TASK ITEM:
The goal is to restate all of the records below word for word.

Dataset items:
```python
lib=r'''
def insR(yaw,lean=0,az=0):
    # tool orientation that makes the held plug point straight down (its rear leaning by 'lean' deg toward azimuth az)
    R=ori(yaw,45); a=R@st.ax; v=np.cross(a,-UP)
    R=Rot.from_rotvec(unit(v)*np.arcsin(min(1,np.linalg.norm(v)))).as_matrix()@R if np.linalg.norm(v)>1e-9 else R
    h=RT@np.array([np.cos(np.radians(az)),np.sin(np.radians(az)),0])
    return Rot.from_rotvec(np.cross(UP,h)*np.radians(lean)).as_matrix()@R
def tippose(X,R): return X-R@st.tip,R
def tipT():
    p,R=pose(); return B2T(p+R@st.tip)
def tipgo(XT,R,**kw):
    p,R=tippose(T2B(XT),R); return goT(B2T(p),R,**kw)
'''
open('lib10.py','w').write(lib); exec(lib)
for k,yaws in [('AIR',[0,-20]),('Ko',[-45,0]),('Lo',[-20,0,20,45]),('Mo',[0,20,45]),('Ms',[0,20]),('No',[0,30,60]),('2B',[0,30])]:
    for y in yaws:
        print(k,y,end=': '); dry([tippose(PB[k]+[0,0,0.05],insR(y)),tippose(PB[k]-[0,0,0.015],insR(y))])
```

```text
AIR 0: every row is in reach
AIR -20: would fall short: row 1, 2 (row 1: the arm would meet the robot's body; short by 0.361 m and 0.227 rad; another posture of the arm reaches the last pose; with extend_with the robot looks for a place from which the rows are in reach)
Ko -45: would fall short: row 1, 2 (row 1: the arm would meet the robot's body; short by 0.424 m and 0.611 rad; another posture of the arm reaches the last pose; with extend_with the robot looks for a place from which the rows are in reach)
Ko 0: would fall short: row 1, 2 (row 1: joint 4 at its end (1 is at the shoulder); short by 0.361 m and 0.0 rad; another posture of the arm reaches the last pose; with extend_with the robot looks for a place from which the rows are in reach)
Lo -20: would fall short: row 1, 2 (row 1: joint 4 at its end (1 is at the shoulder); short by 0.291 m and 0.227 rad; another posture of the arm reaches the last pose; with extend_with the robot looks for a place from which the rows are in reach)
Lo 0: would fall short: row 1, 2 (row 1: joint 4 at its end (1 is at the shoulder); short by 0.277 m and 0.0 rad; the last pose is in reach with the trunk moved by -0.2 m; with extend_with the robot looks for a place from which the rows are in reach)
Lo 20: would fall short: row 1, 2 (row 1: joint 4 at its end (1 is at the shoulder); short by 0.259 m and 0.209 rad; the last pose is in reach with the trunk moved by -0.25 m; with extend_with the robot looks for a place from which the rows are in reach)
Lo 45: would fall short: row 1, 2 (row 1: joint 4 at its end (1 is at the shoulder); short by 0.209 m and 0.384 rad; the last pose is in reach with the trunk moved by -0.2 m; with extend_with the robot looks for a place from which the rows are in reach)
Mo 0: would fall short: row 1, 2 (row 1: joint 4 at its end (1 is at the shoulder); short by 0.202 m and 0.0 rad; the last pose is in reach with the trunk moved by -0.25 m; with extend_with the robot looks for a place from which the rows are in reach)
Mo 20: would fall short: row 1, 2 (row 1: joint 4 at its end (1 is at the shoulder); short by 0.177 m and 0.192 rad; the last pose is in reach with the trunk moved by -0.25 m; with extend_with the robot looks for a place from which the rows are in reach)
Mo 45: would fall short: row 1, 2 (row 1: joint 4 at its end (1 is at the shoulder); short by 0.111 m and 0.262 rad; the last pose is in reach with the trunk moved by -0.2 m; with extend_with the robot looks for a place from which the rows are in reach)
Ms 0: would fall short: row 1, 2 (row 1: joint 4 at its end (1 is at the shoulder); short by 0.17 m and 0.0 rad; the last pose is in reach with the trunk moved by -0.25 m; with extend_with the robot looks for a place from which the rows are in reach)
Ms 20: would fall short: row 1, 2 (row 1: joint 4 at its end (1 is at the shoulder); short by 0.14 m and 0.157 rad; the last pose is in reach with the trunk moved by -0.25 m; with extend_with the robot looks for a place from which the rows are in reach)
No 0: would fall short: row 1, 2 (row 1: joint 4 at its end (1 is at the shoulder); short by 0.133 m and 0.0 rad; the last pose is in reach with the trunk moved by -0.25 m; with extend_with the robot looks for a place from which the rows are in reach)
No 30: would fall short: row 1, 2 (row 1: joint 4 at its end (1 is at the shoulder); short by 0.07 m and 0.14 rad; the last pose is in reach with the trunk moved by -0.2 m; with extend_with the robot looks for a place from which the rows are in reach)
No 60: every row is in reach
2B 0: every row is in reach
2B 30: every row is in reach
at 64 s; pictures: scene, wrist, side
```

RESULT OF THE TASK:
```python
lib=r'''
def insR(yaw,lean=0,az=0):
    # tool orientation that makes the held plug point straight down (its rear leaning by 'lean' deg toward azimuth az)
    R=ori(yaw,45); a=R@st.ax; v=np.cross(a,-UP)
    R=Rot.from_rotvec(unit(v)*np.arcsin(min(1,np.linalg.norm(v)))).as_matrix()@R if np.linalg.norm(v)>1e-9 else R
    h=RT@np.array([np.cos(np.radians(az)),np.sin(np.radians(az)),0])
    return Rot.from_rotvec(np.cross(UP,h)*np.radians(lean)).as_matrix()@R
def tippose(X,R): return X-R@st.tip,R
def tipT():
    p,R=pose(); return B2T(p+R@st.tip)
def tipgo(XT,R,**kw):
    p,R=tippose(T2B(XT),R); return goT(B2T(p),R,**kw)
'''
open('lib10.py','w').write(lib); exec(lib)
for k,yaws in [('AIR',[0,-20]),('Ko',[-45,0]),('Lo',[-20,0,20,45]),('Mo',[0,20,45]),('Ms',[0,20]),('No',[0,30,60]),('2B',[0,30])]:
    for y in yaws:
        print(k,y,end=': '); dry([tippose(PB[k]+[0,0,0.05],insR(y)),tippose(PB[k]-[0,0,0.015],insR(y))])
```

```text
AIR 0: every row is in reach
AIR -20: would fall short: row 1, 2 (row 1: the arm would meet the robot's body; short by 0.361 m and 0.227 rad; another posture of the arm reaches the last pose; with extend_with the robot looks for a place from which the rows are in reach)
Ko -45: would fall short: row 1, 2 (row 1: the arm would meet the robot's body; short by 0.424 m and 0.611 rad; another posture of the arm reaches the last pose; with extend_with the robot looks for a place from which the rows are in reach)
Ko 0: would fall short: row 1, 2 (row 1: joint 4 at its end (1 is at the shoulder); short by 0.361 m and 0.0 rad; another posture of the arm reaches the last pose; with extend_with the robot looks for a place from which the rows are in reach)
Lo -20: would fall short: row 1, 2 (row 1: joint 4 at its end (1 is at the shoulder); short by 0.291 m and 0.227 rad; another posture of the arm reaches the last pose; with extend_with the robot looks for a place from which the rows are in reach)
Lo 0: would fall short: row 1, 2 (row 1: joint 4 at its end (1 is at the shoulder); short by 0.277 m and 0.0 rad; the last pose is in reach with the trunk moved by -0.2 m; with extend_with the robot looks for a place from which the rows are in reach)
Lo 20: would fall short: row 1, 2 (row 1: joint 4 at its end (1 is at the shoulder); short by 0.259 m and 0.209 rad; the last pose is in reach with the trunk moved by -0.25 m; with extend_with the robot looks for a place from which the rows are in reach)
Lo 45: would fall short: row 1, 2 (row 1: joint 4 at its end (1 is at the shoulder); short by 0.209 m and 0.384 rad; the last pose is in reach with the trunk moved by -0.2 m; with extend_with the robot looks for a place from which the rows are in reach)
Mo 0: would fall short: row 1, 2 (row 1: joint 4 at its end (1 is at the shoulder); short by 0.202 m and 0.0 rad; the last pose is in reach with the trunk moved by -0.25 m; with extend_with the robot looks for a place from which the rows are in reach)
Mo 20: would fall short: row 1, 2 (row 1: joint 4 at its end (1 is at the shoulder); short by 0.177 m and 0.192 rad; the last pose is in reach with the trunk moved by -0.25 m; with extend_with the robot looks for a place from which the rows are in reach)
Mo 45: would fall short: row 1, 2 (row 1: joint 4 at its end (1 is at the shoulder); short by 0.111 m and 0.262 rad; the last pose is in reach with the trunk moved by -0.2 m; with extend_with the robot looks for a place from which the rows are in reach)
Ms 0: would fall short: row 1, 2 (row 1: joint 4 at its end (1 is at the shoulder); short by 0.17 m and 0.0 rad; the last pose is in reach with the trunk moved by -0.25 m; with extend_with the robot looks for a place from which the rows are in reach)
Ms 20: would fall short: row 1, 2 (row 1: joint 4 at its end (1 is at the shoulder); short by 0.14 m and 0.157 rad; the last pose is in reach with the trunk moved by -0.25 m; with extend_with the robot looks for a place from which the rows are in reach)
No 0: would fall short: row 1, 2 (row 1: joint 4 at its end (1 is at the shoulder); short by 0.133 m and 0.0 rad; the last pose is in reach with the trunk moved by -0.25 m; with extend_with the robot looks for a place from which the rows are in reach)
No 30: would fall short: row 1, 2 (row 1: joint 4 at its end (1 is at the shoulder); short by 0.07 m and 0.14 rad; the last pose is in reach with the trunk moved by -0.2 m; with extend_with the robot looks for a place from which the rows are in reach)
No 60: every row is in reach
2B 0: every row is in reach
2B 30: every row is in reach
at 64 s; pictures: scene, wrist, side
```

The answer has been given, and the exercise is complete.